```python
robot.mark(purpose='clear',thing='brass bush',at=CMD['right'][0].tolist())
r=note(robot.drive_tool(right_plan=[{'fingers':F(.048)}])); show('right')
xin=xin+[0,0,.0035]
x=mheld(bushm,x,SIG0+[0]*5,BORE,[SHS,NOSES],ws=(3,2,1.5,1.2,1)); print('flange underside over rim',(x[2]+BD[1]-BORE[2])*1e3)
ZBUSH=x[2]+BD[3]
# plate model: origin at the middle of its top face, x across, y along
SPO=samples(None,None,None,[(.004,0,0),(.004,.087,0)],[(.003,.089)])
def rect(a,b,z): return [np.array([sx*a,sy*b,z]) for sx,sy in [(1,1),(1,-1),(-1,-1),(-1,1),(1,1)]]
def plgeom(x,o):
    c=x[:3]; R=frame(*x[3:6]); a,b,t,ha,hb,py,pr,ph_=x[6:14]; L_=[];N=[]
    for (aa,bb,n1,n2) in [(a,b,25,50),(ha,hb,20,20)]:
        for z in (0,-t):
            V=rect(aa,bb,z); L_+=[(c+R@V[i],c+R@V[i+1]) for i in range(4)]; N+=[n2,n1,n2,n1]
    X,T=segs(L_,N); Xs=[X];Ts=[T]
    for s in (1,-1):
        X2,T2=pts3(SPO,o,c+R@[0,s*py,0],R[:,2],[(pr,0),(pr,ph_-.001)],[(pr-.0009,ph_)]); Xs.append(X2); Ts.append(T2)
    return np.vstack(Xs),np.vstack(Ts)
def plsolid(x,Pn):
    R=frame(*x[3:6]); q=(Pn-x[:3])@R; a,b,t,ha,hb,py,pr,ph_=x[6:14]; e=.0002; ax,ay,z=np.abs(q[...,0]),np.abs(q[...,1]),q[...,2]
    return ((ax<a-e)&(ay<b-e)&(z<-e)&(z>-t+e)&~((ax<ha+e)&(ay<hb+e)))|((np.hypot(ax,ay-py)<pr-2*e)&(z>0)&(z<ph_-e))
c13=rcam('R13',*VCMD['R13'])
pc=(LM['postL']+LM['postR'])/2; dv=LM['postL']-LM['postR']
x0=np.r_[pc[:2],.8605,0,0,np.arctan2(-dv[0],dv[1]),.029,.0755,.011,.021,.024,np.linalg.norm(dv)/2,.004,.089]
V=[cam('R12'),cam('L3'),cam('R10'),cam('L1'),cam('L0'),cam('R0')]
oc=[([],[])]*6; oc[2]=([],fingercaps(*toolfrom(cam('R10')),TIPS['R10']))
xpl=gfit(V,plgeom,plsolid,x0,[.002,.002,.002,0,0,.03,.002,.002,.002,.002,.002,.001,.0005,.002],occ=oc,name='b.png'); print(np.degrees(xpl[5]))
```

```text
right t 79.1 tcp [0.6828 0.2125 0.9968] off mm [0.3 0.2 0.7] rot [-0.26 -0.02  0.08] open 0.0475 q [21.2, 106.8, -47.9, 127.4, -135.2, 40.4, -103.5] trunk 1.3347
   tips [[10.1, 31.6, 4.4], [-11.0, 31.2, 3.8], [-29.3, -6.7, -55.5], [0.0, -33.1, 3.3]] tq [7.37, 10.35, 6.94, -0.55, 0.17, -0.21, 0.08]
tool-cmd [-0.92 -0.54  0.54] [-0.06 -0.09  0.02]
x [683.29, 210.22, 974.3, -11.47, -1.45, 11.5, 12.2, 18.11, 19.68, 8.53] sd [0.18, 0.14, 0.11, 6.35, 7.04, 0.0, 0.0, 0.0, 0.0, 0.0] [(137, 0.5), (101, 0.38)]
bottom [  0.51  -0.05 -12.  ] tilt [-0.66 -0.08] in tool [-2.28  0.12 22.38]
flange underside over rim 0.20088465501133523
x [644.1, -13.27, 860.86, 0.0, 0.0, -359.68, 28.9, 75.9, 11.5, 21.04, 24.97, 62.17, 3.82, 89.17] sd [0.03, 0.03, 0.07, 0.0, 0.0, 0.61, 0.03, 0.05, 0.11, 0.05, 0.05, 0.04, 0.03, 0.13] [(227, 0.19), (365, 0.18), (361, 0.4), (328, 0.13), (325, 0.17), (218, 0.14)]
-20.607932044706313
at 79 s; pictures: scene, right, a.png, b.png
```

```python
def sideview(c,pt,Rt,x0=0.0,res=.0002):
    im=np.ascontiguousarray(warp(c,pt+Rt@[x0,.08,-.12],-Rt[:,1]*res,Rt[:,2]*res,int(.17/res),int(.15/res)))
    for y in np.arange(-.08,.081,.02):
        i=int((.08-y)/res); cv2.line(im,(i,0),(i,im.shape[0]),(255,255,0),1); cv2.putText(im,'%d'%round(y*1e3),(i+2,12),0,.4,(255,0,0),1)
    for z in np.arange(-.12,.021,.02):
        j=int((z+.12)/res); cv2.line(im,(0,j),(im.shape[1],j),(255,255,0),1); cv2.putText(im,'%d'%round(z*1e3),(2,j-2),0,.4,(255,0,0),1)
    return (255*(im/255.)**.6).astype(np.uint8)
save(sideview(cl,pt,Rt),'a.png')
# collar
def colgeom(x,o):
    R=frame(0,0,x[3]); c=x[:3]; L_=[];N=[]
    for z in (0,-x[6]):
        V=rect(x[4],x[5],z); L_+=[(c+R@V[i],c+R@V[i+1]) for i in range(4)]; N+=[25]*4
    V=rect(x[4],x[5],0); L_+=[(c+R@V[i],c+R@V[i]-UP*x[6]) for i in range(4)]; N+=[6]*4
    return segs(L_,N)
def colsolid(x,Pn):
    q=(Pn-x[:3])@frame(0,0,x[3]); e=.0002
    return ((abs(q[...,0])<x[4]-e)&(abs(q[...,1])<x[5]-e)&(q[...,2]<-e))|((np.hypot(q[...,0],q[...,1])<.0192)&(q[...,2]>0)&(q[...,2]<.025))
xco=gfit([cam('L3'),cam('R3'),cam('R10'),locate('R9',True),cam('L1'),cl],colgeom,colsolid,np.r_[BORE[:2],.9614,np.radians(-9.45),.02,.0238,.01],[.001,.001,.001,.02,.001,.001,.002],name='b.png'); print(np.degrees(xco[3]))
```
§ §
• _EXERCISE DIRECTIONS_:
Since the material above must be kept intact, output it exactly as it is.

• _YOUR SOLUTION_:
```python
robot.mark(purpose='clear',thing='brass bush',at=CMD['right'][0].tolist())
r=note(robot.drive_tool(right_plan=[{'fingers':F(.048)}])); show('right')
xin=xin+[0,0,.0035]
x=mheld(bushm,x,SIG0+[0]*5,BORE,[SHS,NOSES],ws=(3,2,1.5,1.2,1)); print('flange underside over rim',(x[2]+BD[1]-BORE[2])*1e3)
ZBUSH=x[2]+BD[3]
# plate model: origin at the middle of its top face, x across, y along
SPO=samples(None,None,None,[(.004,0,0),(.004,.087,0)],[(.003,.089)])
def rect(a,b,z): return [np.array([sx*a,sy*b,z]) for sx,sy in [(1,1),(1,-1),(-1,-1),(-1,1),(1,1)]]
def plgeom(x,o):
    c=x[:3]; R=frame(*x[3:6]); a,b,t,ha,hb,py,pr,ph_=x[6:14]; L_=[];N=[]
    for (aa,bb,n1,n2) in [(a,b,25,50),(ha,hb,20,20)]:
        for z in (0,-t):
            V=rect(aa,bb,z); L_+=[(c+R@V[i],c+R@V[i+1]) for i in range(4)]; N+=[n2,n1,n2,n1]
    X,T=segs(L_,N); Xs=[X];Ts=[T]
    for s in (1,-1):
        X2,T2=pts3(SPO,o,c+R@[0,s*py,0],R[:,2],[(pr,0),(pr,ph_-.001)],[(pr-.0009,ph_)]); Xs.append(X2); Ts.append(T2)
    return np.vstack(Xs),np.vstack(Ts)
def plsolid(x,Pn):
    R=frame(*x[3:6]); q=(Pn-x[:3])@R; a,b,t,ha,hb,py,pr,ph_=x[6:14]; e=.0002; ax,ay,z=np.abs(q[...,0]),np.abs(q[...,1]),q[...,2]
    return ((ax<a-e)&(ay<b-e)&(z<-e)&(z>-t+e)&~((ax<ha+e)&(ay<hb+e)))|((np.hypot(ax,ay-py)<pr-2*e)&(z>0)&(z<ph_-e))
c13=rcam('R13',*VCMD['R13'])
pc=(LM['postL']+LM['postR'])/2; dv=LM['postL']-LM['postR']
x0=np.r_[pc[:2],.8605,0,0,np.arctan2(-dv[0],dv[1]),.029,.0755,.011,.021,.024,np.linalg.norm(dv)/2,.004,.089]
V=[cam('R12'),cam('L3'),cam('R10'),cam('L1'),cam('L0'),cam('R0')]
oc=[([],[])]*6; oc[2]=([],fingercaps(*toolfrom(cam('R10')),TIPS['R10']))
xpl=gfit(V,plgeom,plsolid,x0,[.002,.002,.002,0,0,.03,.002,.002,.002,.002,.002,.001,.0005,.002],occ=oc,name='b.png'); print(np.degrees(xpl[5]))
```

```text
right t 79.1 tcp [0.6828 0.2125 0.9968] off mm [0.3 0.2 0.7] rot [-0.26 -0.02  0.08] open 0.0475 q [21.2, 106.8, -47.9, 127.4, -135.2, 40.4, -103.5] trunk 1.3347
   tips [[10.1, 31.6, 4.4], [-11.0, 31.2, 3.8], [-29.3, -6.7, -55.5], [0.0, -33.1, 3.3]] tq [7.37, 10.35, 6.94, -0.55, 0.17, -0.21, 0.08]
tool-cmd [-0.92 -0.54  0.54] [-0.06 -0.09  0.02]
x [683.29, 210.22, 974.3, -11.47, -1.45, 11.5, 12.2, 18.11, 19.68, 8.53] sd [0.18, 0.14, 0.11, 6.35, 7.04, 0.0, 0.0, 0.0, 0.0, 0.0] [(137, 0.5), (101, 0.38)]
bottom [  0.51  -0.05 -12.  ] tilt [-0.66 -0.08] in tool [-2.28  0.12 22.38]
flange underside over rim 0.20088465501133523
x [644.1, -13.27, 860.86, 0.0, 0.0, -359.68, 28.9, 75.9, 11.5, 21.04, 24.97, 62.17, 3.82, 89.17] sd [0.03, 0.03, 0.07, 0.0, 0.0, 0.61, 0.03, 0.05, 0.11, 0.05, 0.05, 0.04, 0.03, 0.13] [(227, 0.19), (365, 0.18), (361, 0.4), (328, 0.13), (325, 0.17), (218, 0.14)]
-20.607932044706313
at 79 s; pictures: scene, right, a.png, b.png
```

```python
def sideview(c,pt,Rt,x0=0.0,res=.0002):
    im=np.ascontiguousarray(warp(c,pt+Rt@[x0,.08,-.12],-Rt[:,1]*res,Rt[:,2]*res,int(.17/res),int(.15/res)))
    for y in np.arange(-.08,.081,.02):
        i=int((.08-y)/res); cv2.line(im,(i,0),(i,im.shape[0]),(255,255,0),1); cv2.putText(im,'%d'%round(y*1e3),(i+2,12),0,.4,(255,0,0),1)
    for z in np.arange(-.12,.021,.02):
        j=int((z+.12)/res); cv2.line(im,(0,j),(im.shape[1],j),(255,255,0),1); cv2.putText(im,'%d'%round(z*1e3),(2,j-2),0,.4,(255,0,0),1)
    return (255*(im/255.)**.6).astype(np.uint8)
save(sideview(cl,pt,Rt),'a.png')
# collar
def colgeom(x,o):
    R=frame(0,0,x[3]); c=x[:3]; L_=[];N=[]
    for z in (0,-x[6]):
        V=rect(x[4],x[5],z); L_+=[(c+R@V[i],c+R@V[i+1]) for i in range(4)]; N+=[25]*4
    V=rect(x[4],x[5],0); L_+=[(c+R@V[i],c+R@V[i]-UP*x[6]) for i in range(4)]; N+=[6]*4
    return segs(L_,N)
def colsolid(x,Pn):
    q=(Pn-x[:3])@frame(0,0,x[3]); e=.0002
    return ((abs(q[...,0])<x[4]-e)&(abs(q[...,1])<x[5]-e)&(q[...,2]<-e))|((np.hypot(q[...,0],q[...,1])<.0192)&(q[...,2]>0)&(q[...,2]<.025))
xco=gfit([cam('L3'),cam('R3'),cam('R10'),locate('R9',True),cam('L1'),cl],colgeom,colsolid,np.r_[BORE[:2],.9614,np.radians(-9.45),.02,.0238,.01],[.001,.001,.001,.02,.001,.001,.002],name='b.png'); print(np.degrees(xco[3]))
```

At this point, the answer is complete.